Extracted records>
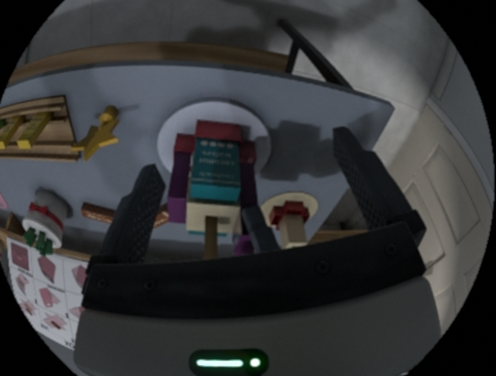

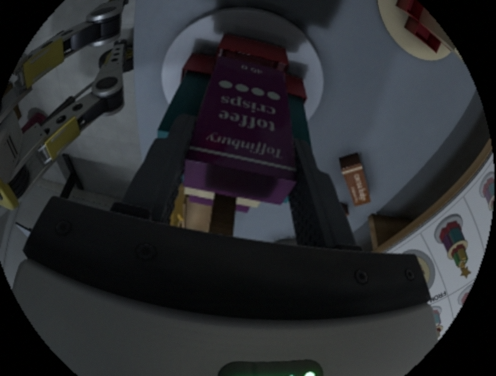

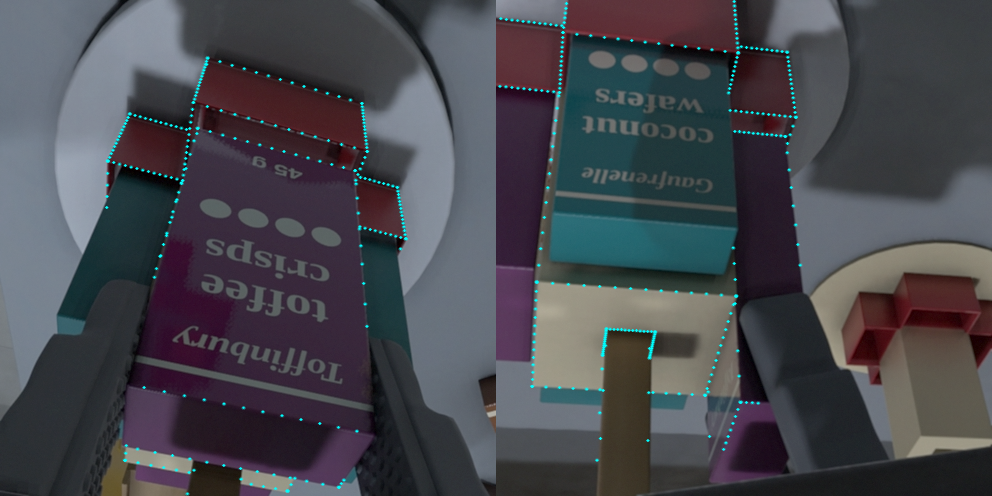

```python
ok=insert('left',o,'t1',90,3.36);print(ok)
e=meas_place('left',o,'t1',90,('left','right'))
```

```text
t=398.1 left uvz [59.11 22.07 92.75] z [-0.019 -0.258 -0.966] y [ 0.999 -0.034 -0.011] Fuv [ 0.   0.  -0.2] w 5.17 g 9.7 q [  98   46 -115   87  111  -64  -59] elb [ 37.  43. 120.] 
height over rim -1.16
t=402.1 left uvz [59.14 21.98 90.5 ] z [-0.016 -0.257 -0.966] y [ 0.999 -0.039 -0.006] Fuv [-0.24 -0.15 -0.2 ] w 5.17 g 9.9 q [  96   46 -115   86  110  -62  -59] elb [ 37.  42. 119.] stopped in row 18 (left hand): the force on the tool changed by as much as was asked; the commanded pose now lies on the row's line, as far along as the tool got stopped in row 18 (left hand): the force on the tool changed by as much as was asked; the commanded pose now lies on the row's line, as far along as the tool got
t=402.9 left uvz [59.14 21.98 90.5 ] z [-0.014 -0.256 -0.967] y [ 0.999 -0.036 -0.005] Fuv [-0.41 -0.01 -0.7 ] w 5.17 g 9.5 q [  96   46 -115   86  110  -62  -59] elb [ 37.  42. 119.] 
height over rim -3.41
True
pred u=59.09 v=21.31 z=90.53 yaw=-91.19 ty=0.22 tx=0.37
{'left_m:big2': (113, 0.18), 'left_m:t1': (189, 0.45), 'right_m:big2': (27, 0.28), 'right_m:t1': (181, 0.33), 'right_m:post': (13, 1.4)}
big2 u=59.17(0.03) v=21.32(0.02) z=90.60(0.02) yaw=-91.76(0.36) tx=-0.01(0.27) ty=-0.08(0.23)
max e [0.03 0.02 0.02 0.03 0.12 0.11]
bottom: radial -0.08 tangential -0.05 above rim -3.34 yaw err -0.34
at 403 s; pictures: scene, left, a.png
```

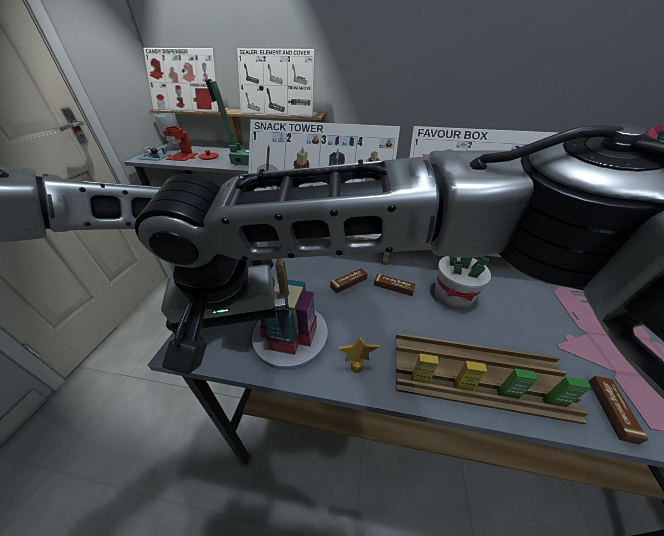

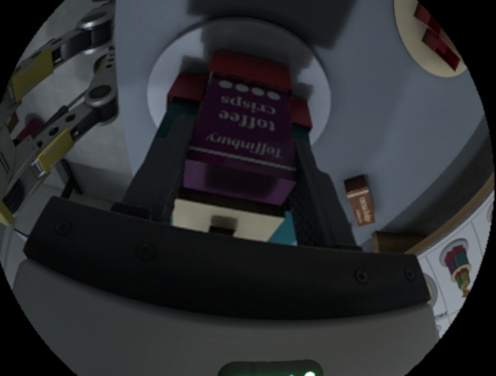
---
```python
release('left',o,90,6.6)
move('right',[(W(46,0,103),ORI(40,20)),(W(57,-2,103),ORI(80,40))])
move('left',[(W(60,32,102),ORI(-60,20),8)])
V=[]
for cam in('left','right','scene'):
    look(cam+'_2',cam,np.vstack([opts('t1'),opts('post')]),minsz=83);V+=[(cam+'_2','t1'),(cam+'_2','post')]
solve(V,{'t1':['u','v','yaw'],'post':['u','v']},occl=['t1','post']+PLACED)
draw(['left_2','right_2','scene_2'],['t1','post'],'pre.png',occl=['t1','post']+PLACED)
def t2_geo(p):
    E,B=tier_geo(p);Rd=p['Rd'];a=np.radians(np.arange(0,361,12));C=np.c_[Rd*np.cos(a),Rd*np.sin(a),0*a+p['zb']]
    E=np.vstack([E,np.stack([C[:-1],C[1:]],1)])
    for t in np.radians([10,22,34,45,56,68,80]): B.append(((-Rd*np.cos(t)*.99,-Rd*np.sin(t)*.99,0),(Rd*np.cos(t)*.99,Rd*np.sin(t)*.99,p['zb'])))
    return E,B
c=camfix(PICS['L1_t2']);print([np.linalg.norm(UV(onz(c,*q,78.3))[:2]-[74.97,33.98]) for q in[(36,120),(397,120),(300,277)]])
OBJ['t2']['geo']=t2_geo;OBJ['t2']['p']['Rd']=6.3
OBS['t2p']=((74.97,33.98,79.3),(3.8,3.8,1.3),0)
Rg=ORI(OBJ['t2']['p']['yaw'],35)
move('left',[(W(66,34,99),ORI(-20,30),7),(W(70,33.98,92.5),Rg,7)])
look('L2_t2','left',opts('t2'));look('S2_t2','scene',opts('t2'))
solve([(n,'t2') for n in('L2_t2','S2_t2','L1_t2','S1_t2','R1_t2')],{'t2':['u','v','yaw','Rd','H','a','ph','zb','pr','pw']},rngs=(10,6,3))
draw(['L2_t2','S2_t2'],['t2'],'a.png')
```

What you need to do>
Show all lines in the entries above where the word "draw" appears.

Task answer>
draw(['left_2','right_2','scene_2'],['t1','post'],'pre.png',occl=['t1','post']+PLACED)
draw(['L2_t2','S2_t2'],['t2'],'a.png')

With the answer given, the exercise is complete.